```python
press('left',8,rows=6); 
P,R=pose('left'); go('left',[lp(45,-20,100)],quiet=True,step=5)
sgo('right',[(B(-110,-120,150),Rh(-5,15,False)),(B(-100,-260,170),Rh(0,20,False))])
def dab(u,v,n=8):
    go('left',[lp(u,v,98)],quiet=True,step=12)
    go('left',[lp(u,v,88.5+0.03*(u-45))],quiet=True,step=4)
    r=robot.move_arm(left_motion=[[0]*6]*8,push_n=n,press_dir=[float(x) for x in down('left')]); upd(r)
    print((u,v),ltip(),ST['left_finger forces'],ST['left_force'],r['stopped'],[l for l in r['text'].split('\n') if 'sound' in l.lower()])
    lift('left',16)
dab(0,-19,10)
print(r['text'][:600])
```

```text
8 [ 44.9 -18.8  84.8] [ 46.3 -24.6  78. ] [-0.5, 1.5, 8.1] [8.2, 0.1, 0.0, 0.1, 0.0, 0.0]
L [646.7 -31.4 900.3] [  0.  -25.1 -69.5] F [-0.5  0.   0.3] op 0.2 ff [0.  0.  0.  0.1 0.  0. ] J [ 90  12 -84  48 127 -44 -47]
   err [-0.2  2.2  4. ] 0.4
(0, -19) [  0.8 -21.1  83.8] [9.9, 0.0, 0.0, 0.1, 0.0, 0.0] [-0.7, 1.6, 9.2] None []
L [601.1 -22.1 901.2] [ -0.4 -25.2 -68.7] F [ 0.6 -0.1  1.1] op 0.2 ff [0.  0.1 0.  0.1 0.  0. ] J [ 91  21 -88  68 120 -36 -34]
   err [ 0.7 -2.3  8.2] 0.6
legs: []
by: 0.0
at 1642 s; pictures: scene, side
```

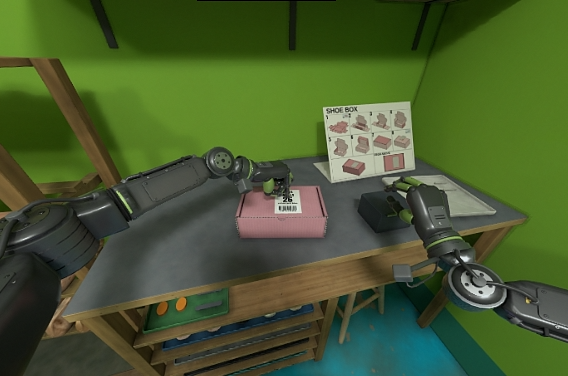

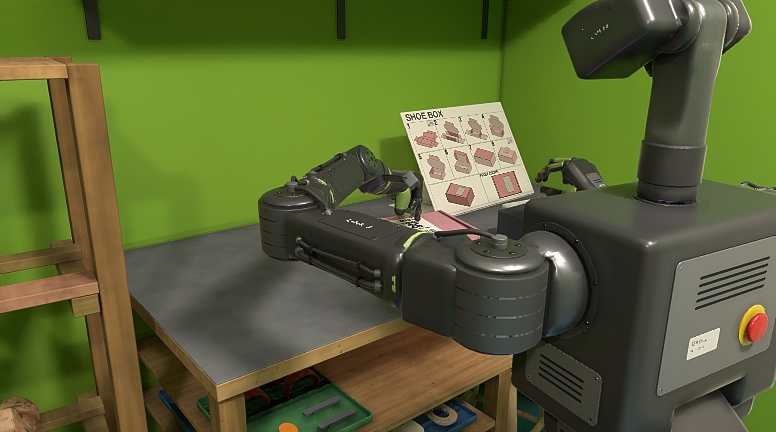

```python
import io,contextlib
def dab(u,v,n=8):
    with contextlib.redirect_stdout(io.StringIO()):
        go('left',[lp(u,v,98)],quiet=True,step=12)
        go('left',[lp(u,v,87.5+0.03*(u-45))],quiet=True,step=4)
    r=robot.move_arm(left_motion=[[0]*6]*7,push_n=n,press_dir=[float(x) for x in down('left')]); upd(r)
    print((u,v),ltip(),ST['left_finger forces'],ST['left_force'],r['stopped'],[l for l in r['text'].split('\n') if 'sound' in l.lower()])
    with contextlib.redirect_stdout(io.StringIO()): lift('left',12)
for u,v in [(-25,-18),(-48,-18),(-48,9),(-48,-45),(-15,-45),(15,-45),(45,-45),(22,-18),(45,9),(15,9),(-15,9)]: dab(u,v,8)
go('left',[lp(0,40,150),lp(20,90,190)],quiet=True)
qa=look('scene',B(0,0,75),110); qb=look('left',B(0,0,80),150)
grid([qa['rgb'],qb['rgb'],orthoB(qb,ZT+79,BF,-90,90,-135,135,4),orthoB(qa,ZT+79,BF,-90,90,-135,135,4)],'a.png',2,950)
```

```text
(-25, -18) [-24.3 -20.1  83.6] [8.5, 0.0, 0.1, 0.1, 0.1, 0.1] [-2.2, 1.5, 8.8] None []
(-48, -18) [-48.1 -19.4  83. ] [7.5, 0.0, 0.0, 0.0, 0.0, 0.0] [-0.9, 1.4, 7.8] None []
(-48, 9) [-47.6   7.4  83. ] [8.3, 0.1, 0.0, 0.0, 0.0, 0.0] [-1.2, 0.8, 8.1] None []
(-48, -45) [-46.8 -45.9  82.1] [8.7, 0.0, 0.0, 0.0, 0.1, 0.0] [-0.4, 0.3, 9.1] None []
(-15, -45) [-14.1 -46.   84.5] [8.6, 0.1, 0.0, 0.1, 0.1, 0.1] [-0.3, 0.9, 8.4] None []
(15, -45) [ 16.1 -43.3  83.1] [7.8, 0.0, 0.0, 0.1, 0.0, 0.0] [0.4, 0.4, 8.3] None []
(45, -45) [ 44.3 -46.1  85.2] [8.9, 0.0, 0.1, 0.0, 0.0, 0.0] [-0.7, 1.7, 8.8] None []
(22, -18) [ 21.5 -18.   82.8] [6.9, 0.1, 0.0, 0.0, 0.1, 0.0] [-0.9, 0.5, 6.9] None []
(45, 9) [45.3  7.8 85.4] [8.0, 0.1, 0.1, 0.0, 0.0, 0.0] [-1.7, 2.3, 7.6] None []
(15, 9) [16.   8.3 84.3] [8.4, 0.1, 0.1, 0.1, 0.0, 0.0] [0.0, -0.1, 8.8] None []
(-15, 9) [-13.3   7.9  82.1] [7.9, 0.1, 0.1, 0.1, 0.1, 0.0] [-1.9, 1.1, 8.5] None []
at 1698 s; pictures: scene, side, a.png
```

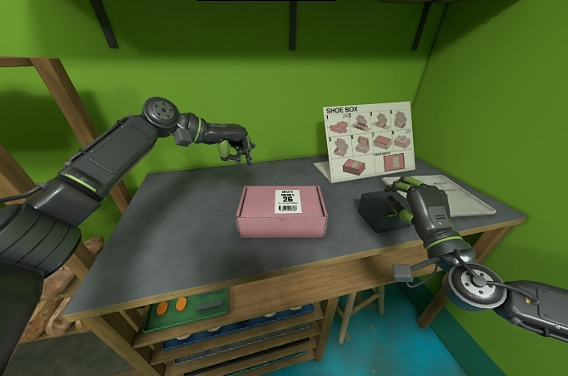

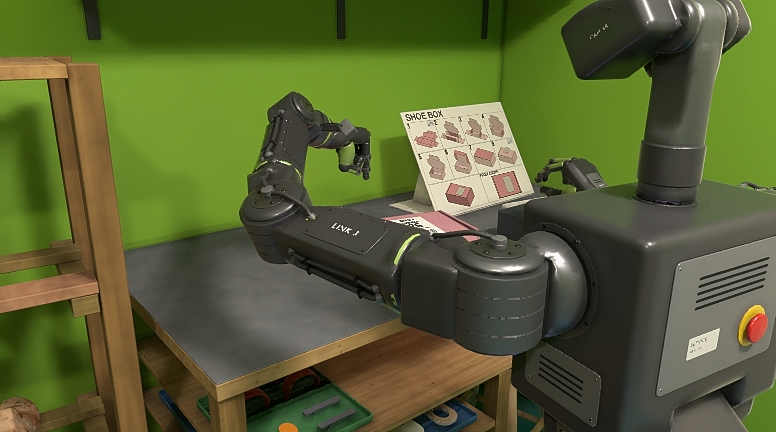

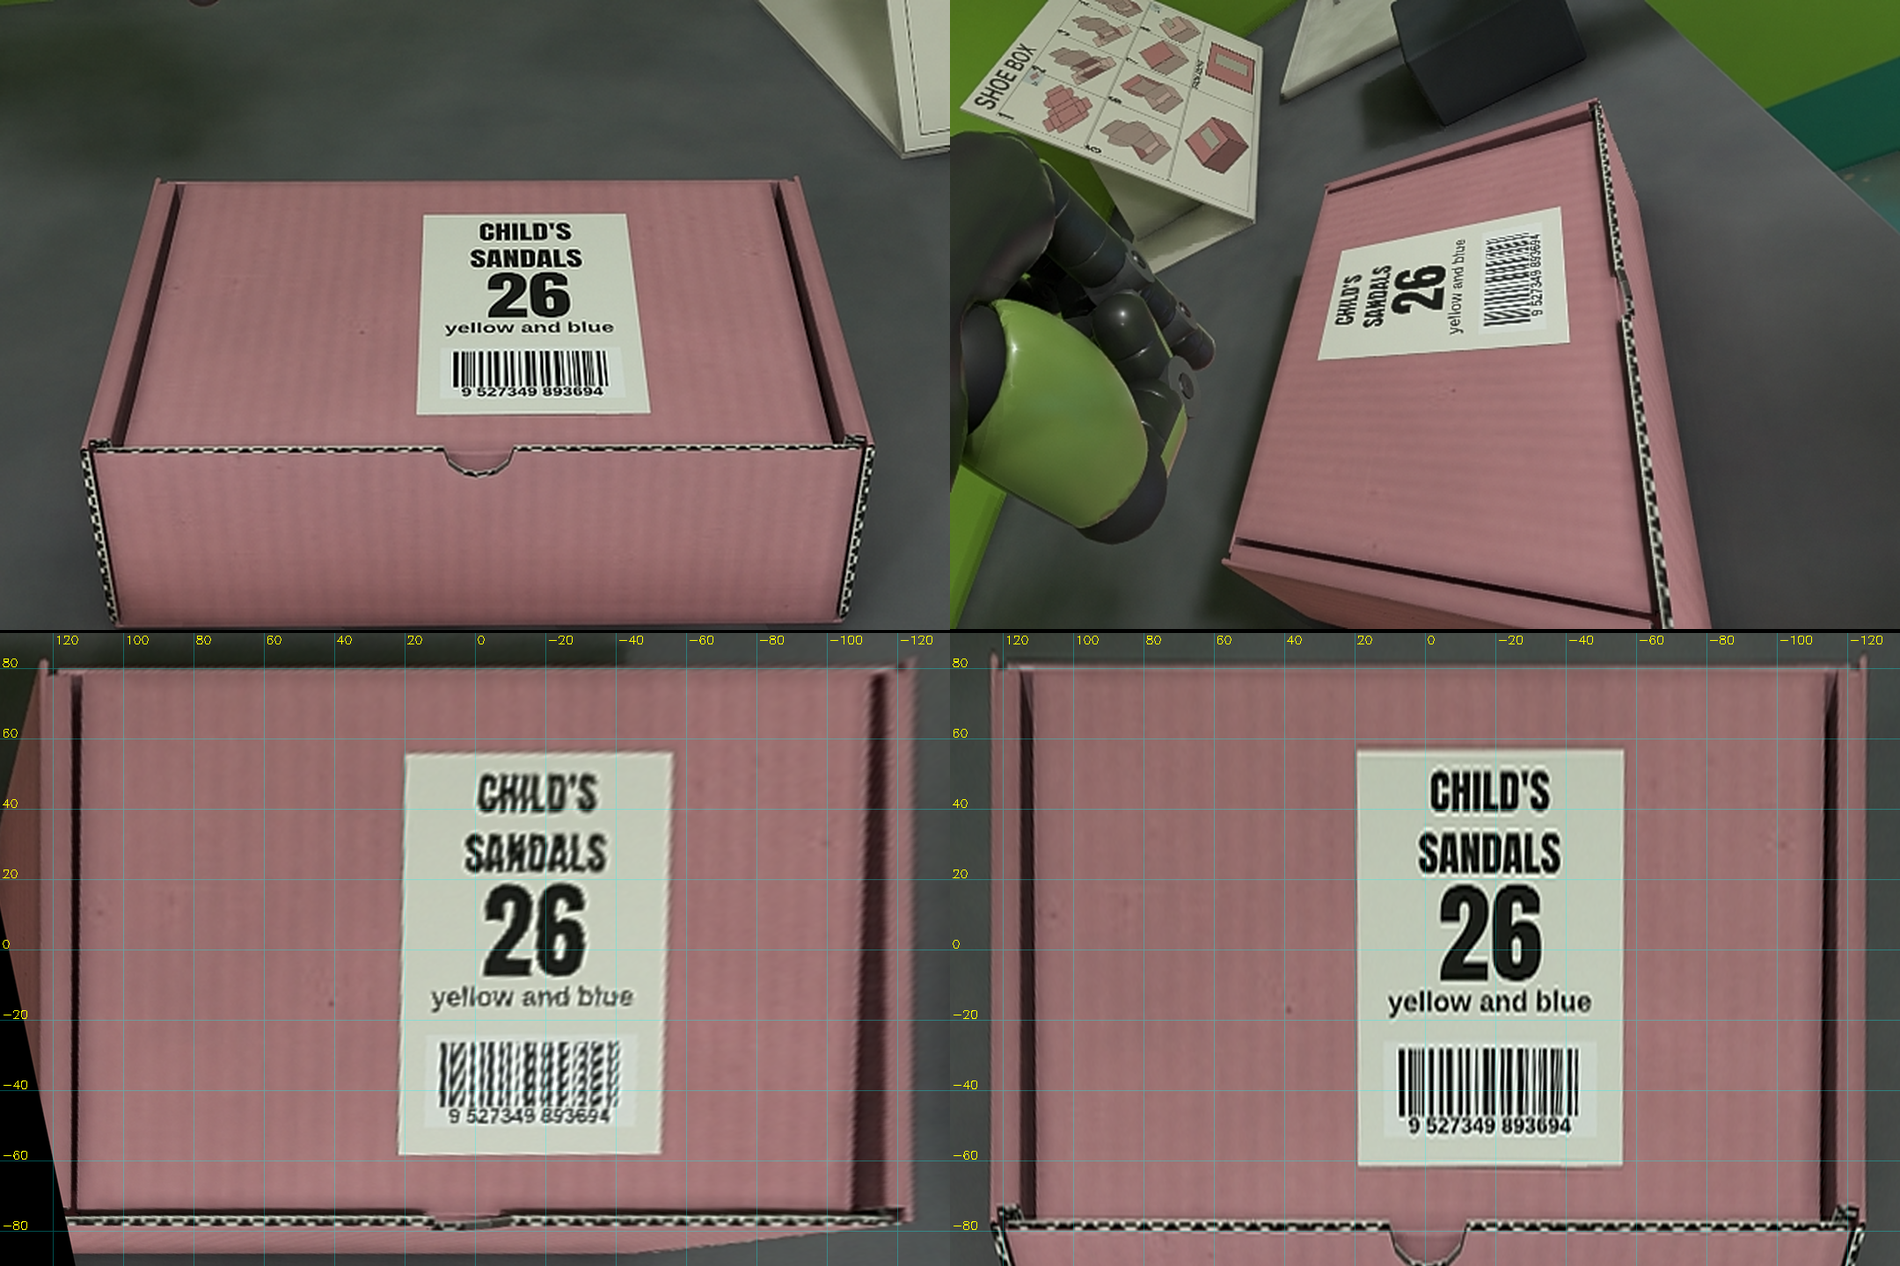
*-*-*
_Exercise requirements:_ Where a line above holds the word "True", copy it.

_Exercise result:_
P,R=pose('left'); go('left',[lp(45,-20,100)],quiet=True,step=5)
    go('left',[lp(u,v,98)],quiet=True,step=12)
    go('left',[lp(u,v,88.5+0.03*(u-45))],quiet=True,step=4)
        go('left',[lp(u,v,98)],quiet=True,step=12)
        go('left',[lp(u,v,87.5+0.03*(u-45))],quiet=True,step=4)
go('left',[lp(0,40,150),lp(20,90,190)],quiet=True)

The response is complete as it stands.